There are a vast array of computer science courses dealing with key aspects of this technology (that are not on the books at most schools). There is much to be taught.

What started off as a fringe anti-establishment movement for a cypherpunk niche has found a place in the classrooms of some of America’s leading universities.

Like the Andreas Antonopouloses in the earlier days of the emerging field, the professors teaching these courses are trailblazers for a new frontier. This new frontier, the dominion of formal education, is becoming the accredited complement to the old frontier, the virtual domain of unofficial expertise. As such, these professors hope to refine the existing information of the old mode to bring clarity and understanding to an esoteric topic.

“Blockchain technology is complicated,” Campbell said in regard to the difference between academic and nonacademic educational resources. “There is a lot of misunderstanding. Even worse, there are people that believe they know blockchain [technology] but are quite ignorant. Academic institutions have an important role in training the next generation of innovators.”

Boneh expanded on Campbell’s thoughts, saying that he sees his role less as opening up a new frontier and more as acting as an usher to lead others safely through the old one.

“All the information is out there on the internet. The problem is that there is too much information online. I view my role as a guide … we teach the students what they need to know, what is important, and what is less so. The students can always read up online to learn more about the topics discussed in class and in the programming projects. I’d like to think that students who graduate from the class have a fairly complete understanding of the area. Purely self-study is great, and I highly encourage it, but it can sometimes lead to patchy knowledge.”

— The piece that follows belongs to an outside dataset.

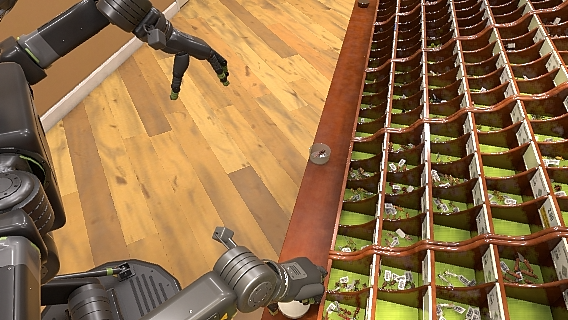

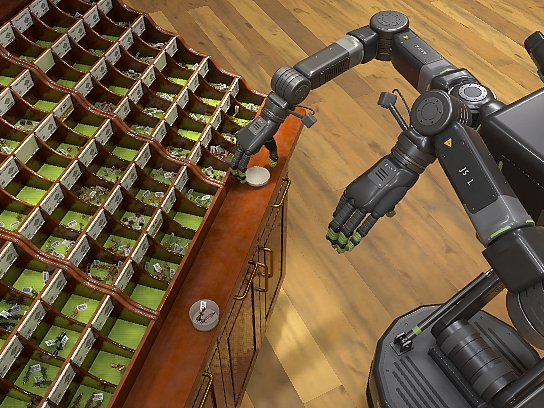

Yermack conveyed that while he believes online resources “have a role to play in the market,” ultimately “they deliver content to a different population and with considerably less depth and rigor than a graduate university course.”

Undoubtedly, each professor believes that his role and the classroom’s structure will herald in a new age of legitimacy for the space. Academic accreditation will no doubt supply a budding workforce with the tools it needs to work in a burgeoning industry, and having America’s top universities vet a formerly stigmatized field promises to be beneficial for adoption and awareness.

But the advent of official pedagogical standards for a space that has only ever relied on the sweat of its own brow raises the question: What constitutes “accredited instruction” in an industry that, until recently, has subsisted on informal educational resources? With makeshift dedication and decentralized organization, the iconoclasts who built this movement never asked for nor needed a degree to create its infrastructure; much like Buterin dropping out of university to realize Ethereum, academia and blockchain development seem to naturally repel each other.

As we move into an era of formalized education for the cryptocurrency realm, then, the tensions between the official and unofficial will likely arise. Decentralized diehards will measure whether academia complements or contradicts the educational strides the space has made to this point.

Perhaps Boneh’s view of the instructor as a guide diffuses these tensions. Rather than invalidate the work that has been done, these professors are expanding on this work. From this perspective, the relationship between old and new, less than adversarial, is symbiotic.

Taking a look at the syllabus for Campbell’s class, for instance: Antonopoulos’s Mastering Bitcoin, Nick Szabo’s work on smart contracts, and the Bitcoin white paper are all required readings. These classes may, in the eyes of many, play a more legitimate and licensed role in blockchain education. But their makeup is still reliant on the work of the informal forebears that propelled the movement from its infancy out of the shadows of obscurity.

The new mode of education is finally an extension of the old. It carries on the work of the field’s earliest experts for a different audience, one likely less inclined to fully grasp its knowledge without clear, concrete guidance. As Yermack indicates, each has its own role to play in the industry at large, and each will no doubt bear its own mark for a technological revolution that still has plenty of growing up to do.